During the fall of 1930 the grade of the college was changed from a senior college to a junior college by resolution of the governing body. In addition to the $15,000, James Graham had given the college, absolutely, a $10,000 Government bond. Just when this gift was made we are not advised. After the reduction in grade of the college, for some reason which is not disclosed, James Graham requested a cancellation of his gift of the Government bond and its return to him. This request was complied with and the bond returned. In this connection Dr. J. M. Williams, who was president of the college at the time of the request for the return of the bond, stated that Mr. James Graham said that he wanted the other gift to stand as he wanted the college to have the benefit of it; that Mr. Graham never made any demand that the note or the insurance be returned to him.
James Graham died October 31, 1931, and the insurance company was advised by Graham Brothers Company that the proceeds of the policy in question belonged to Galloway College. The insurance company accordingly paid the college the sum of $15,000, less a premium due on December 3, 1931. On December 5 following the finance committee of the college, by resolution signed by G. W. Donaghey, chairman; James Thomas, S. G. Smith and S.W. Sanford, authorized the treasurer of the college to borrow from the endowment fund $15,000; that $10,000 of this be paid to the Union Trust Company, that being the approximate sum due the bank on a note of the college; that Hendrix College be paid the sum of $5,000 on a debt due it by Galloway College, and that notes of Galloway College be executed to the endowment fund thereof for said sums. Accordingly, a note was executed on December 8, 1931, signed "Galloway Woman's College," by the treasurer, as maker, due and payable to the endowment fund of the college in the sum of $10,000, with interest at 6 per cent. per annum until maturity *Page 696 and at 10 per cent. thereafter until paid. The note was drawn, "payable on demand." On January 4, 1932, a like note was executed in the sum of $5,000.
At the time Graham Brothers Company instructed the insurance company to pay the proceeds of the policy to Galloway College, none of the then stockholders of the company had any knowledge that Galloway College had been reduced in rank to a junior college.
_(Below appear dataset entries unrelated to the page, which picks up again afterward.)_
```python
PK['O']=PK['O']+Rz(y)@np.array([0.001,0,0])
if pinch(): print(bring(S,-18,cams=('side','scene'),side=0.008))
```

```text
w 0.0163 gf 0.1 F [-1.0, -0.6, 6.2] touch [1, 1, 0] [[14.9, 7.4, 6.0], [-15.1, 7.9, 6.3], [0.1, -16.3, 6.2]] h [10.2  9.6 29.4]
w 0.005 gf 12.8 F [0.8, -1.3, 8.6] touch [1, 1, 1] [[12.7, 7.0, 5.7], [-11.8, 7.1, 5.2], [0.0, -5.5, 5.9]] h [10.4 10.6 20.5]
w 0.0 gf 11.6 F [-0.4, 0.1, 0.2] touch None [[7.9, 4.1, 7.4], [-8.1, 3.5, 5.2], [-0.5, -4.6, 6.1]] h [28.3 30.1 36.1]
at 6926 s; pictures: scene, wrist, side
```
This fact was ascertained by the Graham Brothers Company in the Spring of 1933, and demand was made for the return of the donation. This demand not being complied with, Graham Brothers Company instituted this suit against the college and the aforesaid members of its finance committee to recover the proceeds of the insurance policy. Graham Brothers Company sought to recover from Galloway College on the theory that the condition on which the donation was made, i.e., that the college should be permanently maintained as a four-year college for women granting standard degrees, having been broken, the donation reverted to Graham Brothers Company as successors of Graham Brothers partnership. Recovery was sought further against the individual members of the finance committee of the college on the ground that they, as trustees, had misapplied the donation in violation of the provisions of the trust agreement in that they had not invested it in the manner contemplated therein.
On issues joined the evidence adduced established the facts hereinbefore recited and, upon the pleadings and this evidence, the trial court gave plaintiff judgment, as common creditors against Galloway College for the net proceeds of the insurance policy. The court denied recovery against members of the finance committee individually, and from this part of the decree plaintiff has appealed, and the receiver of the college has prosecuted a cross-appeal.
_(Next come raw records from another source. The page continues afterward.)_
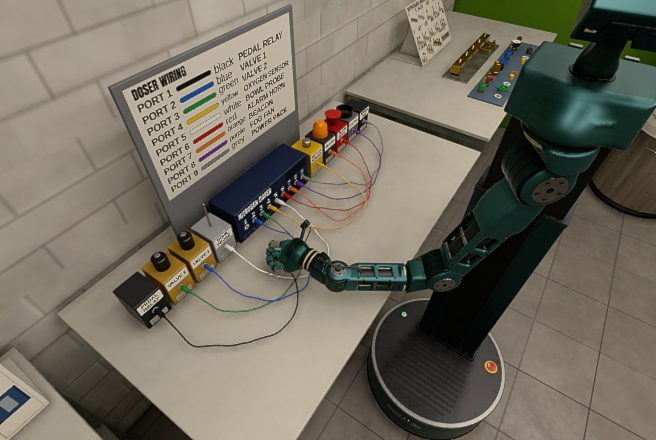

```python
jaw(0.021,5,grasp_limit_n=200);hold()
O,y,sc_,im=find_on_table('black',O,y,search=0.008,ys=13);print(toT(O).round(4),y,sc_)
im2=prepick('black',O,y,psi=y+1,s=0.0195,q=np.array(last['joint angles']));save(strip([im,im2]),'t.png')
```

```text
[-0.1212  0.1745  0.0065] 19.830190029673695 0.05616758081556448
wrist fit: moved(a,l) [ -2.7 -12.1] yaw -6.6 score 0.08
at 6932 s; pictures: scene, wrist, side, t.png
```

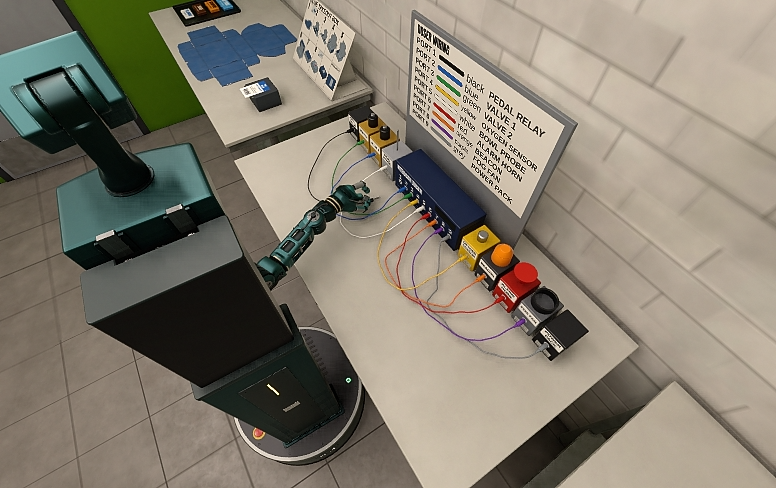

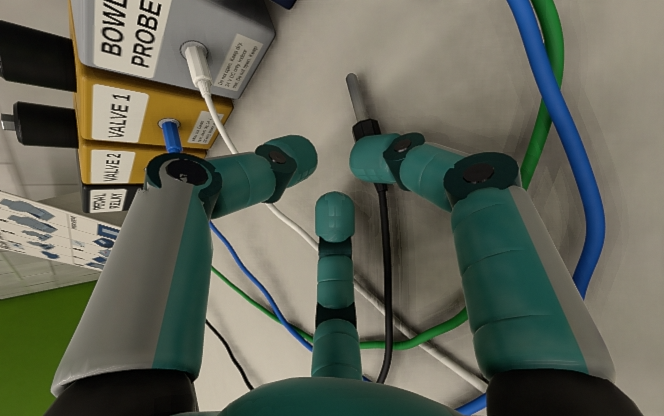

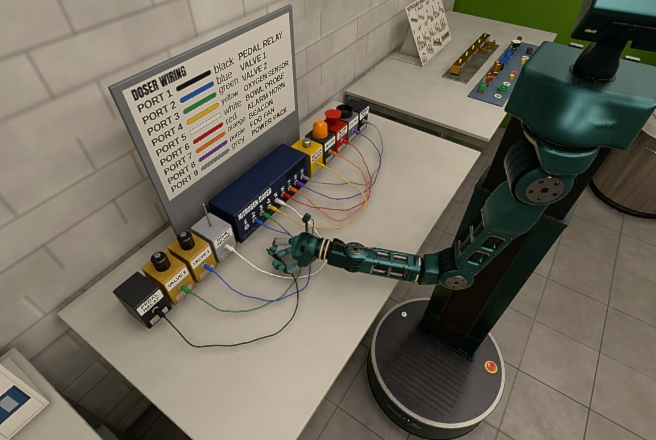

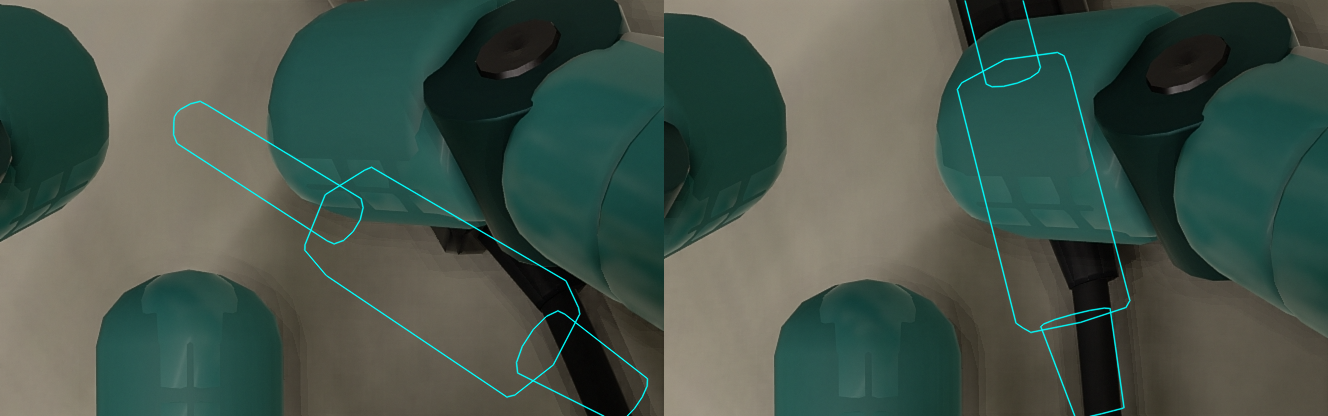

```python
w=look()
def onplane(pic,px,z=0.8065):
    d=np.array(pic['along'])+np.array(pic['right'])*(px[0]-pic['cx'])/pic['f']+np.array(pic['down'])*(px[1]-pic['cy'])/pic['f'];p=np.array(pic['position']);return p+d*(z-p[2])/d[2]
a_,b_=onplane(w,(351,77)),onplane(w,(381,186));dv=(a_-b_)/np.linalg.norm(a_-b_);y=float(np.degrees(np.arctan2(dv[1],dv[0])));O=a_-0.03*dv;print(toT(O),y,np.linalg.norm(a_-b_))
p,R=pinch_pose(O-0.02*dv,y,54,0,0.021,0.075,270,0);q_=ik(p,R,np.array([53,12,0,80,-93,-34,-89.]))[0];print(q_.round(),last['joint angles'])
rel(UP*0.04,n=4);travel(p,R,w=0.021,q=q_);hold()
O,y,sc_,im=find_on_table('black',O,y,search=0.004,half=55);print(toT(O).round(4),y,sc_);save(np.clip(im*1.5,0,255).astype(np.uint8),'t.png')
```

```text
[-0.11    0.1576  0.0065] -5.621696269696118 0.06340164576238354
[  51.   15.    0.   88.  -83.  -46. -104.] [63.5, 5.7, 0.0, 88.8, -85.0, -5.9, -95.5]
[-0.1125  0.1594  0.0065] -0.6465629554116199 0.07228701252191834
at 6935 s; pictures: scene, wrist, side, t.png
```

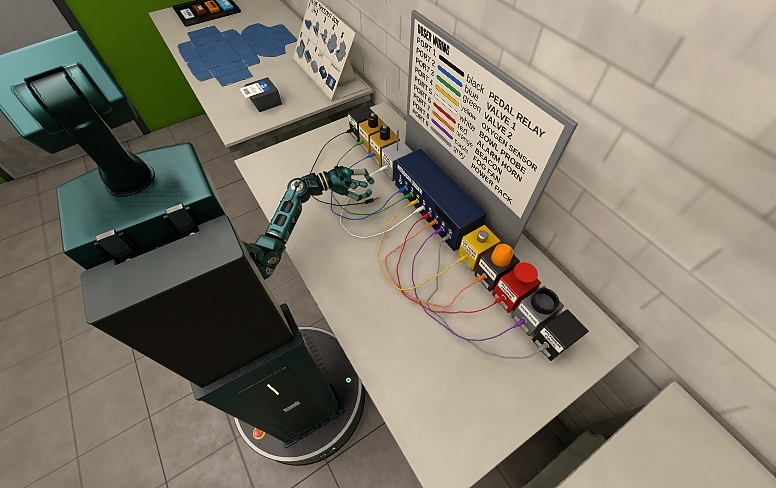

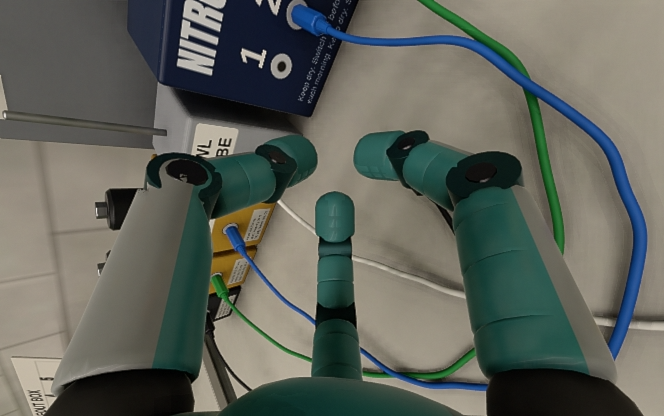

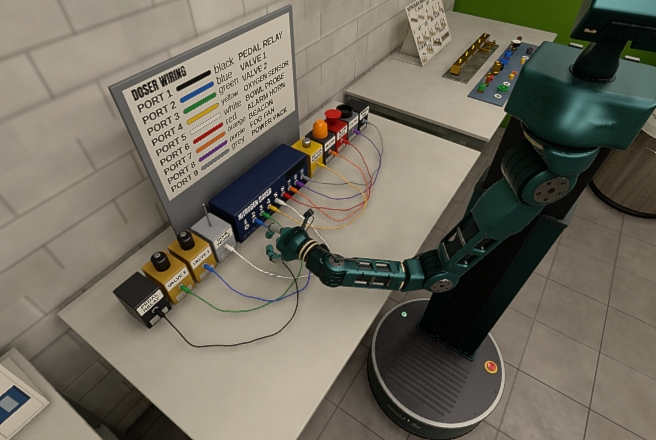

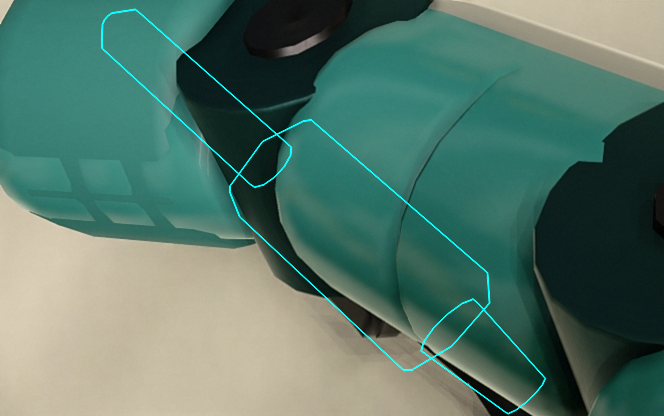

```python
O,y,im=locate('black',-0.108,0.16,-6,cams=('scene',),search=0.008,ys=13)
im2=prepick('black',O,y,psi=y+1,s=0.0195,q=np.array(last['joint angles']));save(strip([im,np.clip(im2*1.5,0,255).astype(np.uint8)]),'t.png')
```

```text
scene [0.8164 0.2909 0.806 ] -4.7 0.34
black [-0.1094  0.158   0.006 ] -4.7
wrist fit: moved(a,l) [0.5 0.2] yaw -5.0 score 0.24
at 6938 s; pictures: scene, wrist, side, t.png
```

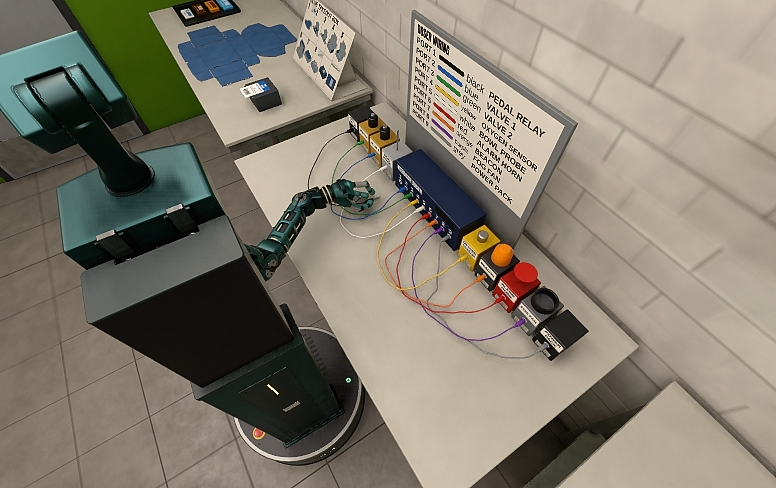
On the theory that appellees, members of the finance committee, are liable, quoting from the brief of a appellant, "it is the contention of appellant that the disposal of the endowment fund derived from the life insurance policy on the life of James Graham, as made by the finance committee of Galloway College, was not in fact an *Page 697 investment of the fund as contemplated by the note and contract, under the terms of which the gift was made," and that, if it were an investment, it was so improvidently and negligently made as to fix liability on the individual members of the committee and warrants a recovery by appellant of the amount of the donation
It is familiar doctrine that it is the duty of the trustee to administer the trust according to the provisions thereof, exercising the utmost good faith and business prudence with respect of the funds commit, ed to his care and bearing in mind that his primary duty is to preserve such funds while investing the same so that the purposes for which the trust was created may be served. King v. Talbot, 40 N.Y. 76; Kimball v. Redding, 31 N.H. 352, 64 Am. Dec. 333, 26 R.C.L. 1305. The mismanagement of a trust find, however, does not work a reverter to the donor, but entitles both the donor and the beneficiary to their joint or several action in equity to enforce the trust. People v. Cogswell, 113 Cal. 129, 45 P. 270, 35 L.R.A. 269; Huger v. Pros. Epis. Church, 37 Ga. 205,73 S.E. 385; Hamilton v. Mercer, etc., 228 Pa. 410, 77 A. 630; Brice v. Trustees All Saints Memorial Chapel,31 R.I. 183, 76 A. 774. But in this case the beneficiary has rendered it impossible to enforce the trust, for it was for a senior college that it was created, and its income to be used therefor.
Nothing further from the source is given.